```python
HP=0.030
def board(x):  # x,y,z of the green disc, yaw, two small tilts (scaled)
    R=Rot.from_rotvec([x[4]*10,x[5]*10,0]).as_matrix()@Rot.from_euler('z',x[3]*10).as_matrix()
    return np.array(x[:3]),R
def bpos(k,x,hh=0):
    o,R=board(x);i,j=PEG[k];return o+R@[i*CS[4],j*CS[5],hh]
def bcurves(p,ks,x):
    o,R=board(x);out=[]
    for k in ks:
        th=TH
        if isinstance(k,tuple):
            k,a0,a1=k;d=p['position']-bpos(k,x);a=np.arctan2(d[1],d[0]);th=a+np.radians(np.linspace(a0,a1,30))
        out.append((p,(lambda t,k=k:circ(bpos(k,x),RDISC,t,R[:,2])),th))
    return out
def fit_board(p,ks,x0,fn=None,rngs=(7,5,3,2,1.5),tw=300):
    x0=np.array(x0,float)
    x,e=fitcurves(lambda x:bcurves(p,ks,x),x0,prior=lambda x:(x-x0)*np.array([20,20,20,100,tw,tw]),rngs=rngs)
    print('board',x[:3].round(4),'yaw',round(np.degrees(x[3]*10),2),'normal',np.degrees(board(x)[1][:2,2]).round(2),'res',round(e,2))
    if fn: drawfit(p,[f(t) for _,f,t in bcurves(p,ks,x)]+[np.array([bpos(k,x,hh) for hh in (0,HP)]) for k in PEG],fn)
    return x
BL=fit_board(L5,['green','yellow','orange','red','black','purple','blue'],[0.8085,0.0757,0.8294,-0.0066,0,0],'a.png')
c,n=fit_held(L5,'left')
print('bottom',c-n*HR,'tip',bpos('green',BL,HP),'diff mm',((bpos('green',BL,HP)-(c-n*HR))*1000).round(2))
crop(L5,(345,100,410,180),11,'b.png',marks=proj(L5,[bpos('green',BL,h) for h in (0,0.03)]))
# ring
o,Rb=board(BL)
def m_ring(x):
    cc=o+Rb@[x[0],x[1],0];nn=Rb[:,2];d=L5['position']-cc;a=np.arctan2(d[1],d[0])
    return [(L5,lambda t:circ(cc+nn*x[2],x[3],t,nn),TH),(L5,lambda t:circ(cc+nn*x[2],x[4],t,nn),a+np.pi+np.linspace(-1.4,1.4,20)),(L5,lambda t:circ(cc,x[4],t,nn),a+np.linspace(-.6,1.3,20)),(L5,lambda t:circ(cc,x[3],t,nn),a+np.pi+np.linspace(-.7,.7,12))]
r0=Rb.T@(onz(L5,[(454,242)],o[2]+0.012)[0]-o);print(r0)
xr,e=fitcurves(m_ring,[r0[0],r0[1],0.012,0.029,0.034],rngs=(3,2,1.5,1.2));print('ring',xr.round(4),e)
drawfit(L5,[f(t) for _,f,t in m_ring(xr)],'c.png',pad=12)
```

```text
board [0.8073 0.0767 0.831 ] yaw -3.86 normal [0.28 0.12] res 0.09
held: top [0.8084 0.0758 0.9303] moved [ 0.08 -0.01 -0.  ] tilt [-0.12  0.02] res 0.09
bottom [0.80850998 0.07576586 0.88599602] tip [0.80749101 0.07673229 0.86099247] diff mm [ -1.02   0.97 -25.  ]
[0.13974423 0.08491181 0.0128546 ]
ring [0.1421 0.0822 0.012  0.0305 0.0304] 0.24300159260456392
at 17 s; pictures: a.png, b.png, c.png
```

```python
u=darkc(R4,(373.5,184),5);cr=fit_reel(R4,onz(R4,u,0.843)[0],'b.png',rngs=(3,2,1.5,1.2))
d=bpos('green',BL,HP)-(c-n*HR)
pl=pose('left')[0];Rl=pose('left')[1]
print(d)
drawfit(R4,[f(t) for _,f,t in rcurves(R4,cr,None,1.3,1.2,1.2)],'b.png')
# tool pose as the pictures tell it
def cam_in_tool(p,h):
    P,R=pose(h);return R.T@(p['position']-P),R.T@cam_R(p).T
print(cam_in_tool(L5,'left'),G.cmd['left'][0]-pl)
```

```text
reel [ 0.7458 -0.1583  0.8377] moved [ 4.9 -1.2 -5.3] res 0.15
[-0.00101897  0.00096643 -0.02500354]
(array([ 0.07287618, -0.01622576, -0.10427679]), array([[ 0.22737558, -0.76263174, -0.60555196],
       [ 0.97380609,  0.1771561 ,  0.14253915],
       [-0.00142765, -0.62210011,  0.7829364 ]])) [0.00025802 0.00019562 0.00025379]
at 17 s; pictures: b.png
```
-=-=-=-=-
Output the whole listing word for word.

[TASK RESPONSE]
```python
HP=0.030
def board(x):  # x,y,z of the green disc, yaw, two small tilts (scaled)
    R=Rot.from_rotvec([x[4]*10,x[5]*10,0]).as_matrix()@Rot.from_euler('z',x[3]*10).as_matrix()
    return np.array(x[:3]),R
def bpos(k,x,hh=0):
    o,R=board(x);i,j=PEG[k];return o+R@[i*CS[4],j*CS[5],hh]
def bcurves(p,ks,x):
    o,R=board(x);out=[]
    for k in ks:
        th=TH
        if isinstance(k,tuple):
            k,a0,a1=k;d=p['position']-bpos(k,x);a=np.arctan2(d[1],d[0]);th=a+np.radians(np.linspace(a0,a1,30))
        out.append((p,(lambda t,k=k:circ(bpos(k,x),RDISC,t,R[:,2])),th))
    return out
def fit_board(p,ks,x0,fn=None,rngs=(7,5,3,2,1.5),tw=300):
    x0=np.array(x0,float)
    x,e=fitcurves(lambda x:bcurves(p,ks,x),x0,prior=lambda x:(x-x0)*np.array([20,20,20,100,tw,tw]),rngs=rngs)
    print('board',x[:3].round(4),'yaw',round(np.degrees(x[3]*10),2),'normal',np.degrees(board(x)[1][:2,2]).round(2),'res',round(e,2))
    if fn: drawfit(p,[f(t) for _,f,t in bcurves(p,ks,x)]+[np.array([bpos(k,x,hh) for hh in (0,HP)]) for k in PEG],fn)
    return x
BL=fit_board(L5,['green','yellow','orange','red','black','purple','blue'],[0.8085,0.0757,0.8294,-0.0066,0,0],'a.png')
c,n=fit_held(L5,'left')
print('bottom',c-n*HR,'tip',bpos('green',BL,HP),'diff mm',((bpos('green',BL,HP)-(c-n*HR))*1000).round(2))
crop(L5,(345,100,410,180),11,'b.png',marks=proj(L5,[bpos('green',BL,h) for h in (0,0.03)]))
# ring
o,Rb=board(BL)
def m_ring(x):
    cc=o+Rb@[x[0],x[1],0];nn=Rb[:,2];d=L5['position']-cc;a=np.arctan2(d[1],d[0])
    return [(L5,lambda t:circ(cc+nn*x[2],x[3],t,nn),TH),(L5,lambda t:circ(cc+nn*x[2],x[4],t,nn),a+np.pi+np.linspace(-1.4,1.4,20)),(L5,lambda t:circ(cc,x[4],t,nn),a+np.linspace(-.6,1.3,20)),(L5,lambda t:circ(cc,x[3],t,nn),a+np.pi+np.linspace(-.7,.7,12))]
r0=Rb.T@(onz(L5,[(454,242)],o[2]+0.012)[0]-o);print(r0)
xr,e=fitcurves(m_ring,[r0[0],r0[1],0.012,0.029,0.034],rngs=(3,2,1.5,1.2));print('ring',xr.round(4),e)
drawfit(L5,[f(t) for _,f,t in m_ring(xr)],'c.png',pad=12)
```

```text
board [0.8073 0.0767 0.831 ] yaw -3.86 normal [0.28 0.12] res 0.09
held: top [0.8084 0.0758 0.9303] moved [ 0.08 -0.01 -0.  ] tilt [-0.12  0.02] res 0.09
bottom [0.80850998 0.07576586 0.88599602] tip [0.80749101 0.07673229 0.86099247] diff mm [ -1.02   0.97 -25.  ]
[0.13974423 0.08491181 0.0128546 ]
ring [0.1421 0.0822 0.012  0.0305 0.0304] 0.24300159260456392
at 17 s; pictures: a.png, b.png, c.png
```

```python
u=darkc(R4,(373.5,184),5);cr=fit_reel(R4,onz(R4,u,0.843)[0],'b.png',rngs=(3,2,1.5,1.2))
d=bpos('green',BL,HP)-(c-n*HR)
pl=pose('left')[0];Rl=pose('left')[1]
print(d)
drawfit(R4,[f(t) for _,f,t in rcurves(R4,cr,None,1.3,1.2,1.2)],'b.png')
# tool pose as the pictures tell it
def cam_in_tool(p,h):
    P,R=pose(h);return R.T@(p['position']-P),R.T@cam_R(p).T
print(cam_in_tool(L5,'left'),G.cmd['left'][0]-pl)
```

```text
reel [ 0.7458 -0.1583  0.8377] moved [ 4.9 -1.2 -5.3] res 0.15
[-0.00101897  0.00096643 -0.02500354]
(array([ 0.07287618, -0.01622576, -0.10427679]), array([[ 0.22737558, -0.76263174, -0.60555196],
       [ 0.97380609,  0.1771561 ,  0.14253915],
       [-0.00142765, -0.62210011,  0.7829364 ]])) [0.00025802 0.00019562 0.00025379]
at 17 s; pictures: b.png
```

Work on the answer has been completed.